Internal revenue code Section 1031 provides that no gain or loss is recognized where a taxpayer exchanges property used in a trade or business or held for investment solely for like kind property used in a trade or business or held for investment. If the taxpayer receives cash or other than like kind property, gain will be recognized to the extent of the value of the other property or money, commonly called “boot”, received by the taxpayer. In the real estate investment area, S1031 can be a boon. Rather than sell an investment property and purchase a new investment property, a taxpayer can utilize the provisions of IRC S1031 and defer the recognition of the gain. This deferral allows the investor to purchase that much more property since no taxes will be paid as a result of the disposition of the first property.

The likelihood that a person who wants to exchange his/her investment three family house for an office building will find an owner of an office building who wants a three family house is non-existent. The solution is the use of a Qualified Intermediary (QI).
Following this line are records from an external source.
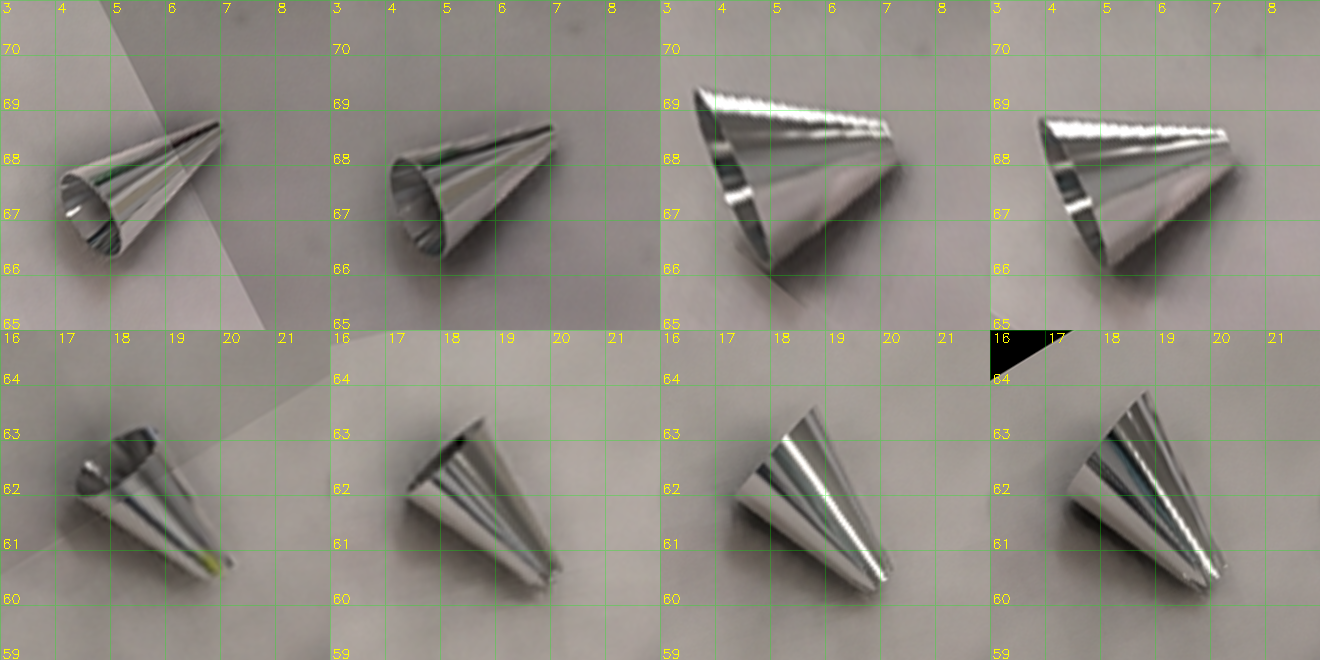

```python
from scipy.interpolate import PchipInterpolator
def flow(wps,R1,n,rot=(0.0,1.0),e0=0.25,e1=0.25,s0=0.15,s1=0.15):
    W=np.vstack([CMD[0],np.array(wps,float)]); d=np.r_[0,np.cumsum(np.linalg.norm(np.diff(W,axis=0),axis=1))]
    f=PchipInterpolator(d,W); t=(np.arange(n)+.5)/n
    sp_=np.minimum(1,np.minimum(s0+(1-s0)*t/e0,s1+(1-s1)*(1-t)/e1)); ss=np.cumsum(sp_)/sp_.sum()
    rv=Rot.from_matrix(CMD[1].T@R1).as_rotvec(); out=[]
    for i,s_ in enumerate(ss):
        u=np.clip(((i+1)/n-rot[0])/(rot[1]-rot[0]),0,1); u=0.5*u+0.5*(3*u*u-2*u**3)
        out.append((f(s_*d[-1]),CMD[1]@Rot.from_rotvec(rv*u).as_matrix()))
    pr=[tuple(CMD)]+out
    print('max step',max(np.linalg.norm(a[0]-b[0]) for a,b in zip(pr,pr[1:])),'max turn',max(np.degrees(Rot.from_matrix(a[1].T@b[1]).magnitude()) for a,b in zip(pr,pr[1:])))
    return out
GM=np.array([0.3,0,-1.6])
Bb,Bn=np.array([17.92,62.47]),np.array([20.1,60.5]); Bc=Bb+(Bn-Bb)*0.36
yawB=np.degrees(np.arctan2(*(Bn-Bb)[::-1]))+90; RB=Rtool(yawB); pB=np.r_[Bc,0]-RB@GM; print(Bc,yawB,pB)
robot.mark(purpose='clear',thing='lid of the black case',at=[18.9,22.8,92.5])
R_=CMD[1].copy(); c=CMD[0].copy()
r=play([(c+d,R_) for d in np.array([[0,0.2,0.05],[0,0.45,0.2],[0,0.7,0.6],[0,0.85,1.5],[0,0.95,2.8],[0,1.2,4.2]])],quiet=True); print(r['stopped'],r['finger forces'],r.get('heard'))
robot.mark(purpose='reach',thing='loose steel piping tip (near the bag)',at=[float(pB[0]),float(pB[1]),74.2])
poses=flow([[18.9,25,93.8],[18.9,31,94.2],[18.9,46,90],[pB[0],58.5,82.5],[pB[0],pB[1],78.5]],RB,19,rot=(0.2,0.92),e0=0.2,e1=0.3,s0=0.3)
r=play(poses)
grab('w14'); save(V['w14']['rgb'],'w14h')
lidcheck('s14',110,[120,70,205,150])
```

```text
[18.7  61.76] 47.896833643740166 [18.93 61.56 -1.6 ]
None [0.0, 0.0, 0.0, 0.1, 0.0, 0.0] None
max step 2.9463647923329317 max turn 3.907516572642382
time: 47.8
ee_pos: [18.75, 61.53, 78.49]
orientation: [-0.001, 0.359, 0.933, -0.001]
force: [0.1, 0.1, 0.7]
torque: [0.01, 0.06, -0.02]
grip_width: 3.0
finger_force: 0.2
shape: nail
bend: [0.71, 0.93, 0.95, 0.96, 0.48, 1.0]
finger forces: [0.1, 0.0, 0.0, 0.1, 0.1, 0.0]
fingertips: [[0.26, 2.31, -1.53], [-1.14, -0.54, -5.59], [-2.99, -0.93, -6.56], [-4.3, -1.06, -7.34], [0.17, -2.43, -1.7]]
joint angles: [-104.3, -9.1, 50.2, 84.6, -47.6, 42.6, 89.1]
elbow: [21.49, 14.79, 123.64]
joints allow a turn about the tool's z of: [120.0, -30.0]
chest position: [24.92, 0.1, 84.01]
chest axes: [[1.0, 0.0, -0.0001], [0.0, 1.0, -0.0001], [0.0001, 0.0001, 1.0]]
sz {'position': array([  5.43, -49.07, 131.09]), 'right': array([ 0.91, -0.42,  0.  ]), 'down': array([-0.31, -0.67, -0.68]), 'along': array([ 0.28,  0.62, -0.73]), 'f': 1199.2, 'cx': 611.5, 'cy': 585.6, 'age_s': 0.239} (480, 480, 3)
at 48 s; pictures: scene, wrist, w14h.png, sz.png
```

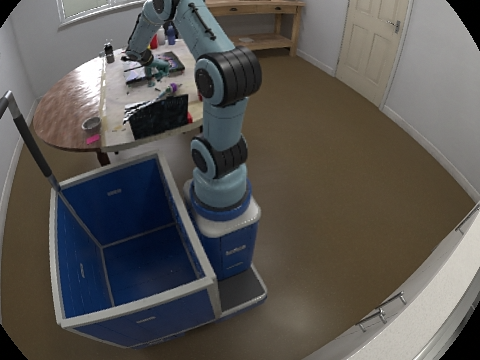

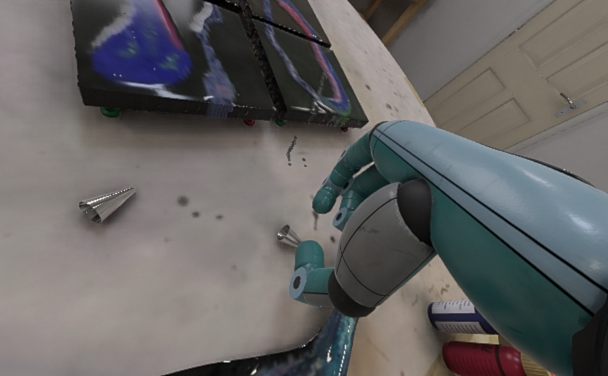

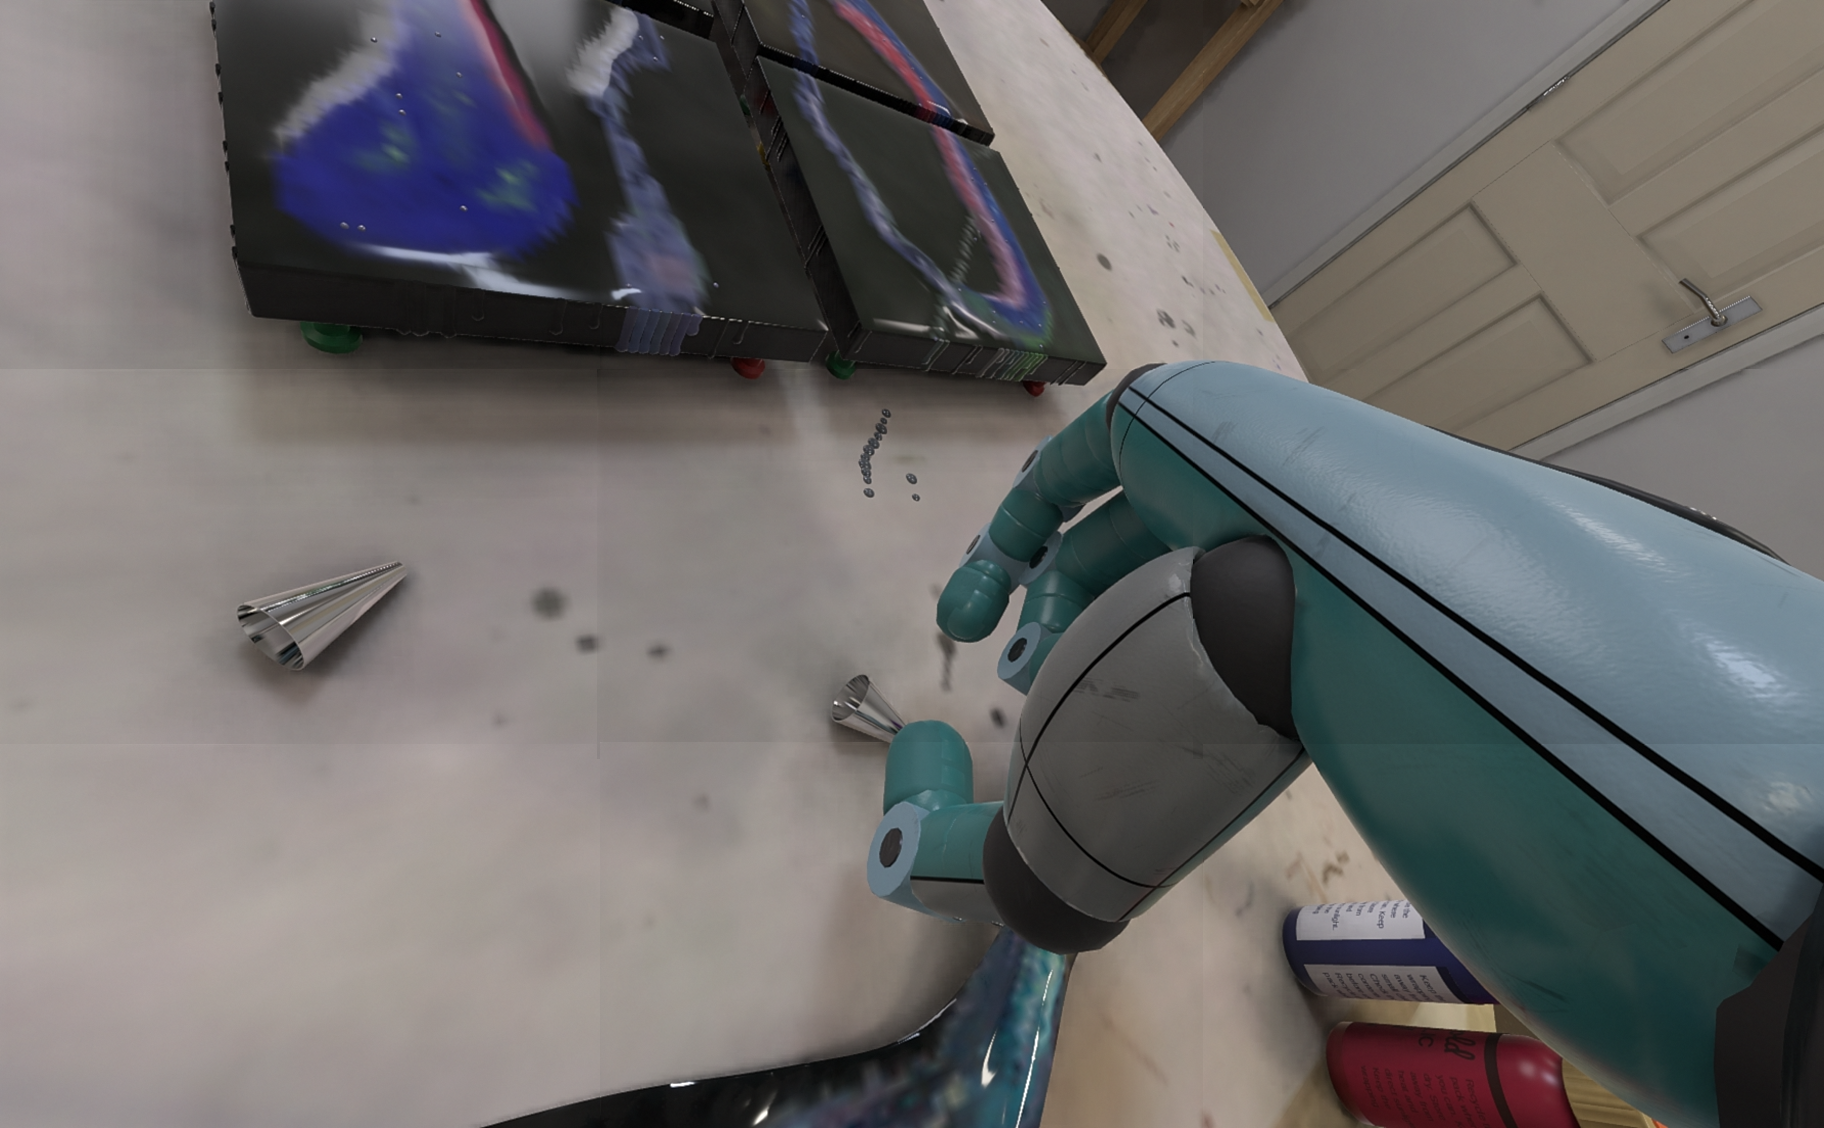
By utilizing the services of a QI, the exchange transaction is nothing more than the sale of the existing property and the purchase of the desired property.



The taxpayer enters into an agreement with the QI wherein the taxpayer agrees to exchange the existing property for property to be designated by the taxpayer.
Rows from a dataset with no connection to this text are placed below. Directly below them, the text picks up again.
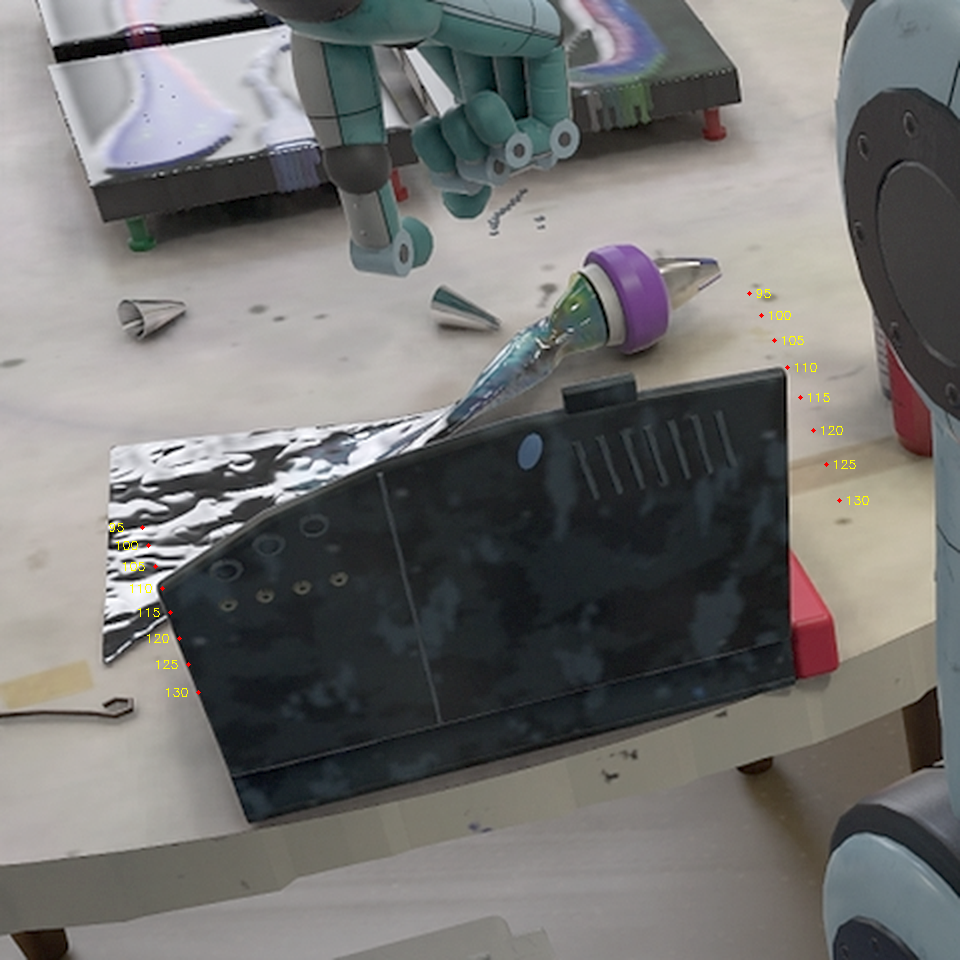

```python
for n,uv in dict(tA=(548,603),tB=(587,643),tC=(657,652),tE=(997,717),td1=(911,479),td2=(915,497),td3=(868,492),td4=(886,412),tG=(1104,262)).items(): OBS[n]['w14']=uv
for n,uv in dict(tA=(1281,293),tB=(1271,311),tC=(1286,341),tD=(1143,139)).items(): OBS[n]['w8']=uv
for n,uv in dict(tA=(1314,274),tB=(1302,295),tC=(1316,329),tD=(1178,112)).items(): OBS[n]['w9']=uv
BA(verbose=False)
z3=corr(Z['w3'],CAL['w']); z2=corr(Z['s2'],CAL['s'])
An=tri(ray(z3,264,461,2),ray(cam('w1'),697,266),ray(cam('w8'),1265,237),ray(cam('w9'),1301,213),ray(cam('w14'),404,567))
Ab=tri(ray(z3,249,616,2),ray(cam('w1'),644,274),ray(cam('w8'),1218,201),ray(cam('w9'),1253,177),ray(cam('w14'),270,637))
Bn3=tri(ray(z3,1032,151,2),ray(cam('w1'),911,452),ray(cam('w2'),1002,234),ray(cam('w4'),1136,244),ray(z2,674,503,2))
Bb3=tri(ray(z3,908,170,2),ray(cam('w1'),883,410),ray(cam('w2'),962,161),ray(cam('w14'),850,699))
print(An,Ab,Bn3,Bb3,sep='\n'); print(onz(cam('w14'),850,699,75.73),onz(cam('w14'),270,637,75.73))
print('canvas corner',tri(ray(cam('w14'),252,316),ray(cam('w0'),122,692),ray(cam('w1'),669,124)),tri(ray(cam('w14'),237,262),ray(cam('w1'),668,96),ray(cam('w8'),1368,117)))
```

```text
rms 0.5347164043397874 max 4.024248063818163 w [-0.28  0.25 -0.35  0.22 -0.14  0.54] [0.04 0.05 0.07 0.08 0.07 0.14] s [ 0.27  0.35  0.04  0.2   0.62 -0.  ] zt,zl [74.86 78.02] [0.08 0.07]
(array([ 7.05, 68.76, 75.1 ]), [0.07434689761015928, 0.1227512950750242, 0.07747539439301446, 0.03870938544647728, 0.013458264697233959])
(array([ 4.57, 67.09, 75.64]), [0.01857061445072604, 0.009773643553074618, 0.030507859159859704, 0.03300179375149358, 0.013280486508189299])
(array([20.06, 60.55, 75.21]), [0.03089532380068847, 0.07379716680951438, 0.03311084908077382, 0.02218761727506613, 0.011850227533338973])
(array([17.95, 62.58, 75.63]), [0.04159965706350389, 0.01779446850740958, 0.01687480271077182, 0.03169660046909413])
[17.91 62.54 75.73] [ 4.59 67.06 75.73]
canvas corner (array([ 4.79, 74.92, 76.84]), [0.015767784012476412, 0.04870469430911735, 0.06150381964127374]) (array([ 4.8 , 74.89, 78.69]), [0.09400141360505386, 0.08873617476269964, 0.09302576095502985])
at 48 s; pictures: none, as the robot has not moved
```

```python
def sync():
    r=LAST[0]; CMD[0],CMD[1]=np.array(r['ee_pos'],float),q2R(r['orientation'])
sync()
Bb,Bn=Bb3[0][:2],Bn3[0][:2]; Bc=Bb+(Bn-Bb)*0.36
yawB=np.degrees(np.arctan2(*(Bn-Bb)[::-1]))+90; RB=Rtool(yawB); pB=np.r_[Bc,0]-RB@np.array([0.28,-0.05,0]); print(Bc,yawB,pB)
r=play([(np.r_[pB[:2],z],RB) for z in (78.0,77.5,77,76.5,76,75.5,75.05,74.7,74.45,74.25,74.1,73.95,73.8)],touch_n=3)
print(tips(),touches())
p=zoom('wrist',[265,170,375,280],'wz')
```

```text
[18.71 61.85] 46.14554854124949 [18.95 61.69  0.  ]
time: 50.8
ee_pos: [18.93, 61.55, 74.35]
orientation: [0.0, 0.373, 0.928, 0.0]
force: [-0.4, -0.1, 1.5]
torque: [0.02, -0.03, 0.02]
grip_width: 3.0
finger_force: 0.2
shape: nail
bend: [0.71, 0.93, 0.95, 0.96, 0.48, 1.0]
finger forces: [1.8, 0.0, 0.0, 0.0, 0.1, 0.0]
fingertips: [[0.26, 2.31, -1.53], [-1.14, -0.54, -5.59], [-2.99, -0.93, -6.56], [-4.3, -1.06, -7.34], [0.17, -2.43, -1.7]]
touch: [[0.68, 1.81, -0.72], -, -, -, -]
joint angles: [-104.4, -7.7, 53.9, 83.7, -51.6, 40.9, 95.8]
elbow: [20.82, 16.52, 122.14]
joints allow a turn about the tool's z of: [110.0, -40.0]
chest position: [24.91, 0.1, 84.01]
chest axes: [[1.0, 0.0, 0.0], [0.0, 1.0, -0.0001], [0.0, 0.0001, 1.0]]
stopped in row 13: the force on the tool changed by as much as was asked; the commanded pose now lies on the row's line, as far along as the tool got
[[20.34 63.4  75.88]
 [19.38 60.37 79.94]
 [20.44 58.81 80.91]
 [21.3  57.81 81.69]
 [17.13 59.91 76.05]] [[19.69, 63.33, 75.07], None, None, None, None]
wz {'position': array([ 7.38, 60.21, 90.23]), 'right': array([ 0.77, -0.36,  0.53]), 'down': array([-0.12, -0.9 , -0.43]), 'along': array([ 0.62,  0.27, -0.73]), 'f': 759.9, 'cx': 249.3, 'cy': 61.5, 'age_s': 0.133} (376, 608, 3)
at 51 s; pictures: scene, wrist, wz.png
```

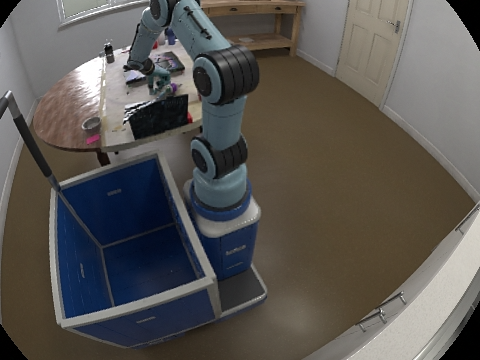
The taxpayer contracts for the sale of the existing property upon the terms and conditions satisfactory to the taxpayer.


Pursuant to the exchange agreement, the contract of sale is assigned to the QI.


On the closing date, pursuant to instructions from the QI, the taxpayer deeds the existing property to the buyer and the proceeds of the sale are obtained by QI.
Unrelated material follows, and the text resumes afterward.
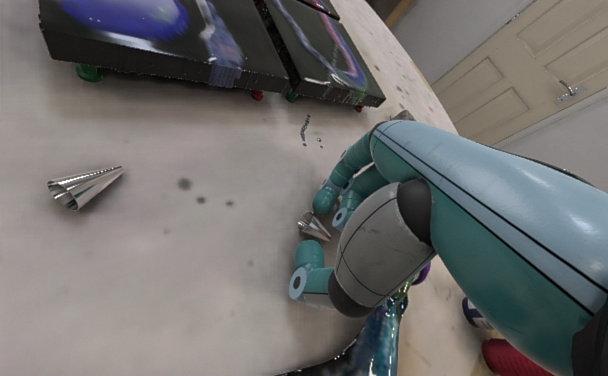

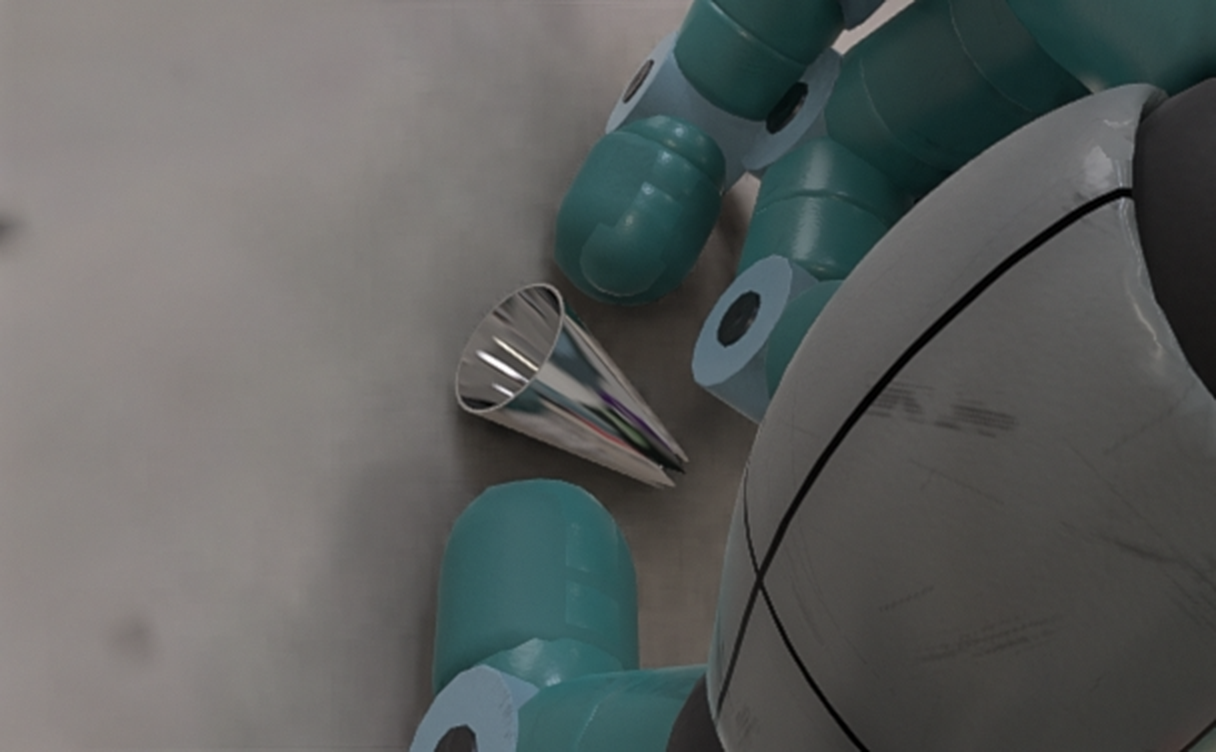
Within the time period set out in the Internal Revenue Code and the regulations, the taxpayer designates to the QI, in writing, the property(ies) the QI is to obtain in order to satisfy its obligation under the exchange agreement.


The taxpayer enters into a purchase and sale agreement for one or more of the designated properties upon terms agreeable to the taxpayer. The contract is assigned to the QI. At the closing, the QI forwards the money it is holding from the sale of the taxpayer’s old property to the closing agent to be applied toward the purchase price. Any additional monies will be supplied directly by the taxpayer or will be obtained through mortgage financing obtained by the taxpayer.


Pursuant to instructions of the QI, the seller will deed the replacement property directly to the taxpayer and the exchange is completed.


The use of QI simplifies the exchange process to nothing more than a sale and a purchase. In fact, but for a clause referencing the exchange to be included in the contract of sale for the existing property and the contract for the replacement property, neither buyer nor seller has any involvement in the exchange process.